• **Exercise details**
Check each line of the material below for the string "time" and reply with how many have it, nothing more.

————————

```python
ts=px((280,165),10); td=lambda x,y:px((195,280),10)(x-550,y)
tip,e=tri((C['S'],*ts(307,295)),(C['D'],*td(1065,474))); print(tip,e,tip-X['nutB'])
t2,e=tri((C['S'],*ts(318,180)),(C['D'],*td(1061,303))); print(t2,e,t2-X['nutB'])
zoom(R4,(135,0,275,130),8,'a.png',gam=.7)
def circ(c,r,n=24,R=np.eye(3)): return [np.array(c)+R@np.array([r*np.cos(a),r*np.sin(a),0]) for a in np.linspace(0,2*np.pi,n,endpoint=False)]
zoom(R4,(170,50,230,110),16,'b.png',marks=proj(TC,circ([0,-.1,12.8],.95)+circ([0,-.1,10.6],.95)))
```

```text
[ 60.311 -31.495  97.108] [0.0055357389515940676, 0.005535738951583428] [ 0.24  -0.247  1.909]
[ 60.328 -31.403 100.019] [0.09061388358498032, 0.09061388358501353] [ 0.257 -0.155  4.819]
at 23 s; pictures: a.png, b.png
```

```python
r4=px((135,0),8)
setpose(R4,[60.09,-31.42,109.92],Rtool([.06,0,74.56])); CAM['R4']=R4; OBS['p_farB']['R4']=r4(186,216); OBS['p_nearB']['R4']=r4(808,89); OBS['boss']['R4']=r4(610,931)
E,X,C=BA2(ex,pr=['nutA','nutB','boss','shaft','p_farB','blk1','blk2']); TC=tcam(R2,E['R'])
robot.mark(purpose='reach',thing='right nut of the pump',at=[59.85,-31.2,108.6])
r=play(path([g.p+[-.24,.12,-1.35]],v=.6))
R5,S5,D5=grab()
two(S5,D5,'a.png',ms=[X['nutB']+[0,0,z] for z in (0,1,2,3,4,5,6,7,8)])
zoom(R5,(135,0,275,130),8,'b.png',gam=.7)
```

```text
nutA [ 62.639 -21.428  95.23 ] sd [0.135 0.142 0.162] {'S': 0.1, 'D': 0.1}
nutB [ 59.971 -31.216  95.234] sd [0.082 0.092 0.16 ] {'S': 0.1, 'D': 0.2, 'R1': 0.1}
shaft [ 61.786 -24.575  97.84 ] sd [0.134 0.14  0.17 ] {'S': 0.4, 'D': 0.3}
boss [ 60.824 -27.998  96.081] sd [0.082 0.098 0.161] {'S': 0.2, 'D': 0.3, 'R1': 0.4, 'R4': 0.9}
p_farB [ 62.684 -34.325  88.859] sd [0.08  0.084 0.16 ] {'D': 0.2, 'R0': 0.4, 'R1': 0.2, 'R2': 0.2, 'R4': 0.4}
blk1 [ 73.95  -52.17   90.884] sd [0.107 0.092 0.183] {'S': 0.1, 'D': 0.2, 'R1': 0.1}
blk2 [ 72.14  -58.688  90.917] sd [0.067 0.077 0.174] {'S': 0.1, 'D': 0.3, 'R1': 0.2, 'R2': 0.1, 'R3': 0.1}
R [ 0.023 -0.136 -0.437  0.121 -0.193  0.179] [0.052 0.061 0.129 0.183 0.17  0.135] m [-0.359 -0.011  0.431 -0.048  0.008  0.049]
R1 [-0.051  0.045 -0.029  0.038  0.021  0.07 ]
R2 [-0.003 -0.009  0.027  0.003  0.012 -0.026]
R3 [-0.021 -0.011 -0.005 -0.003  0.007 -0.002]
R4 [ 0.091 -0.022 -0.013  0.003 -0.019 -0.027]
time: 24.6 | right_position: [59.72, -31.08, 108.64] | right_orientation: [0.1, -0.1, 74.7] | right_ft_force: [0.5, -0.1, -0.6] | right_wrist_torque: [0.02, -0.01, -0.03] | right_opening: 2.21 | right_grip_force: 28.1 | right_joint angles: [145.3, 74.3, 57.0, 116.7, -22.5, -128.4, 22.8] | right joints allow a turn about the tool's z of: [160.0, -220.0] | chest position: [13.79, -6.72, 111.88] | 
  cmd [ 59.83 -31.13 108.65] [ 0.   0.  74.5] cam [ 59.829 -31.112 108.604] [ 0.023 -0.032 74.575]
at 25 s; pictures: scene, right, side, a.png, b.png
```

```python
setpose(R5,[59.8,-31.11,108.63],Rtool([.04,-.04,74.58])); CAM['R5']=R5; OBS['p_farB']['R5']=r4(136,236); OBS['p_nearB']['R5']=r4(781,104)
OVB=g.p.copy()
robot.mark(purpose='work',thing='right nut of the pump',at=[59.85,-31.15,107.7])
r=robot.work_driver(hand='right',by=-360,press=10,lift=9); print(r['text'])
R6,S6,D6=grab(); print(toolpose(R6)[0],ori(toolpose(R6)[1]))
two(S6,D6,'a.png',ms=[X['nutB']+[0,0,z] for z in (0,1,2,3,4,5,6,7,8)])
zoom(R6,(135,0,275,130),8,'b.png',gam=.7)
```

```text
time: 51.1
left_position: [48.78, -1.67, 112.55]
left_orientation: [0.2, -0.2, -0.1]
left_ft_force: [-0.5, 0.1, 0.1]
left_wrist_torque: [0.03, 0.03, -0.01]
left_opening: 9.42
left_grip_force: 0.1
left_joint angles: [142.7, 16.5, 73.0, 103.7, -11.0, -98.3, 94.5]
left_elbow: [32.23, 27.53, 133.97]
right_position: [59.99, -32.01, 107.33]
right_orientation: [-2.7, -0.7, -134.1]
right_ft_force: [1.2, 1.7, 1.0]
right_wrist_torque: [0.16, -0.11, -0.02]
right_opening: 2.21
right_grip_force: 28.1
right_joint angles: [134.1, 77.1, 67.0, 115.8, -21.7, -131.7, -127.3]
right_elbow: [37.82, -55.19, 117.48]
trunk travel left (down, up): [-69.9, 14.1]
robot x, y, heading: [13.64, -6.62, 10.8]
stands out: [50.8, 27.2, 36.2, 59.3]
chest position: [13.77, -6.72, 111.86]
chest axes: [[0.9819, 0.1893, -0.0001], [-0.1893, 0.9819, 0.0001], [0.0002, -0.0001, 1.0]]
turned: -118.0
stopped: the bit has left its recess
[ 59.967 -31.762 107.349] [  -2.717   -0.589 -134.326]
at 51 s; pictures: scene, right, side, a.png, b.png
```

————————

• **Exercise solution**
2